Она смеётся, пытается повторить, но у неё это плохо получается. Я замечаю на груди её, в разрезе платья, маленький крестик. Она ловит мой взгляд, и крестик исчезает, только тоненькая цепочка остаётся на виду.

Я прошу её спеть.

– Нье, – говорит она, потом соглашается, выносит из дому гитару, и по вечерним туманам и выпавшим на ночь прохладным росам плывут задушевные польские песни.

Я был сражён наповал. Восхищался, благодарил её, а поцеловать, хотя бы по-братски, – нет, не осмелился.

Уже темно, она в свете фонаря над террасой пишет что-то авторучкой на листе бумаги и протягивает мне.

– Что это?

– Мой адрес.

Я бегло читаю. Труднопроизносимое воеводство из двух через дефис слов, далее – Мала-Малина. Это понятно. Улица, номер дома… И подпись: Иренка Игначек.

Аккуратно складываю лист вчетверо, прячу в нагрудном кармане рубахи.

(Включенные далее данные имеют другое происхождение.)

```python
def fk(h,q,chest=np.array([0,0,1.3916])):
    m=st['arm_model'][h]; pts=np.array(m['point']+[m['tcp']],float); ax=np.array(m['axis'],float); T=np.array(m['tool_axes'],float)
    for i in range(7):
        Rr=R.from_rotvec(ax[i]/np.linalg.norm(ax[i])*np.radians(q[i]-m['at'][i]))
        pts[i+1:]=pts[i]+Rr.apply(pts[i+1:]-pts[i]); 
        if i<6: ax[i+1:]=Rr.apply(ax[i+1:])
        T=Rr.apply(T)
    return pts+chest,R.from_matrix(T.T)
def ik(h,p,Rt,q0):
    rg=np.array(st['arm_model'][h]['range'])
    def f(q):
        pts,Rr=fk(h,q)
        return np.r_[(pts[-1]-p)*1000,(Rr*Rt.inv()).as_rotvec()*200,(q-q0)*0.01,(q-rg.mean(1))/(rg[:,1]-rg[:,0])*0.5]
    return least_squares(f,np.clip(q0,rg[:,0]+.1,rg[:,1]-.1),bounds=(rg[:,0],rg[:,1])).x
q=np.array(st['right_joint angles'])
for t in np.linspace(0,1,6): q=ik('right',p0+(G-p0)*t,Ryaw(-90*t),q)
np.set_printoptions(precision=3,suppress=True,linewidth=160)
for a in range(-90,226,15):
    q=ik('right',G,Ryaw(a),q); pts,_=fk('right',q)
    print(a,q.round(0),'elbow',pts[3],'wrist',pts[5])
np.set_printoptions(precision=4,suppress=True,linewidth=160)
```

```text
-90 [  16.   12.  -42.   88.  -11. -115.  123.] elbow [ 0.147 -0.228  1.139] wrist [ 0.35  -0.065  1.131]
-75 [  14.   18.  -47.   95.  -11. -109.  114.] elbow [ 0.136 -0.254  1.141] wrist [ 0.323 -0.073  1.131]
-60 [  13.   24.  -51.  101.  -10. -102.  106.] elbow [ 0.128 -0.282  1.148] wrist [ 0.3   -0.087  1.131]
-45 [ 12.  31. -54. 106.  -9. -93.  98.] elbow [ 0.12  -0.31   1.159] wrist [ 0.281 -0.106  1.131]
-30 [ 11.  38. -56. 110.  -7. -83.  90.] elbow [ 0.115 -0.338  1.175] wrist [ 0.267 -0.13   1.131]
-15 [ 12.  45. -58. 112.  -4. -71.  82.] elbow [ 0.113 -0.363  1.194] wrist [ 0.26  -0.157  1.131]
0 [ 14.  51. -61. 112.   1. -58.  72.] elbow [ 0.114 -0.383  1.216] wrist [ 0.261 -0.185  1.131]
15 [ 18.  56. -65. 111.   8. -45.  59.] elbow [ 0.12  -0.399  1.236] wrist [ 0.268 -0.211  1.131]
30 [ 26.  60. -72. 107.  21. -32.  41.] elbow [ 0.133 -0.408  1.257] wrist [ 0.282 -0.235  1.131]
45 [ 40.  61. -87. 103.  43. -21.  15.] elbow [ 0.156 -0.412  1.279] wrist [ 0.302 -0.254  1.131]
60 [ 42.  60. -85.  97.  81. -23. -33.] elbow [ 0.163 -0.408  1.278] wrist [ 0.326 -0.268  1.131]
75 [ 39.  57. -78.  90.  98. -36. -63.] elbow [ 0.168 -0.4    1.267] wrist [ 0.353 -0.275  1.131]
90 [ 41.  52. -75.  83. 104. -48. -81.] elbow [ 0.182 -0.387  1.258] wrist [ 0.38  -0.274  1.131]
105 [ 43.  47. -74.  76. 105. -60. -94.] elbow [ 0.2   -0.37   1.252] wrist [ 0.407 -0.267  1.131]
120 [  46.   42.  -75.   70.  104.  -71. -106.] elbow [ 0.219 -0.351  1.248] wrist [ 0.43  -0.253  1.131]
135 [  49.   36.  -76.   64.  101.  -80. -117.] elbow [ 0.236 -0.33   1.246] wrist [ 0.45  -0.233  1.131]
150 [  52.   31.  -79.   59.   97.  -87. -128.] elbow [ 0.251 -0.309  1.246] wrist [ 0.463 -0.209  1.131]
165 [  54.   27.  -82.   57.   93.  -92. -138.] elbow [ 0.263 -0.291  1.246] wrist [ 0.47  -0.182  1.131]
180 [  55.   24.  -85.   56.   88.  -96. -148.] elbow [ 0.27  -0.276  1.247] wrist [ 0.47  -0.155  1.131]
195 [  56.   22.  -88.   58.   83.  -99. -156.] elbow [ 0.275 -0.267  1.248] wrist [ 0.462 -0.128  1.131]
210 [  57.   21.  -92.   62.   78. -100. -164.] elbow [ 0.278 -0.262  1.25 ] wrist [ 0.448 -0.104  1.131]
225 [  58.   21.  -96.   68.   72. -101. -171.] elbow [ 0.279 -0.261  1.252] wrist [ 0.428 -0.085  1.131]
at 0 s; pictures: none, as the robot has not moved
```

Она постелила мне в небольшой комнате с окнами в сад. Вокруг белизна стен с фотопортретами неизвестных мне людей, на белёной печи – разноцветные узоры, как на стенах дома снаружи. Из открытого окна веет послегрозовым, насыщенным озоном, чистым, свежим воздухом. Защёлкали, засвистели в саду на все лады соловьи… Не спалось. Перед глазами стояла Иренка, и я говорил ей то, что не хватало духу сказать вечером. Я слышал, как она за дверью тихо ступает туда-сюда, позвякивает посудой, вёдрами, выходит во двор – управляется с возложенным на её хрупкие плечи хозяйством. Уснул как-то резко, мгновенно, точно в яму провалился.

Утром меня ждала на табурете чистая, свежевыглаженная солдатская форма, на столе – стакан молока. В углу стояли костыли, один мой сапог с какой-то калошей рядом – для больной ноги, стало быть, и пакет, видать, со вторым, разрезанным сапогом. Да, нога опять заныла со страшной силой, хоть на стену лезь.

Около шести утра Иренка вошла ко мне в комнату опять-таки с паном Кшиштофом. Он осмотрел больную ногу, опять сделал мне обезболивающий укол и сказал, что часа на четыре действия инъекции хватит.

– Успеешь до своих добраться.

– Не знаю, как и благодарить вас, пан Кшиштоф! – ответил я.

Я встречал потом в жизни немало хороших людей, но образ пана Кшиштофа остался в памяти в каком-то её особом красном уголке.

На завтрак были два яйца всмятку, хлеб, масло, вчерашние вареники (с картошкой, творогом, грибами), которые она называла пиро`гами, и кофе с молоком. На этот раз мы сидели на веранде с видом на бескрайние, окутанные туманом поля в низине и на встающее за границей, далеко в России солнце.

Я сказал Иренке:

– Скоро солнце перейдёт на эту сторону, а я, наоборот, – на ту.

– Жаль… – произнесла она тихо. – Може, останешься?

– Шутишь?

– Шучу, натуралнье.

– Жаль, что шутишь. Думал, ты по-настоящему хочешь, чтобы я остался.

– По-настоящему хочу, – эхом отозвалась она.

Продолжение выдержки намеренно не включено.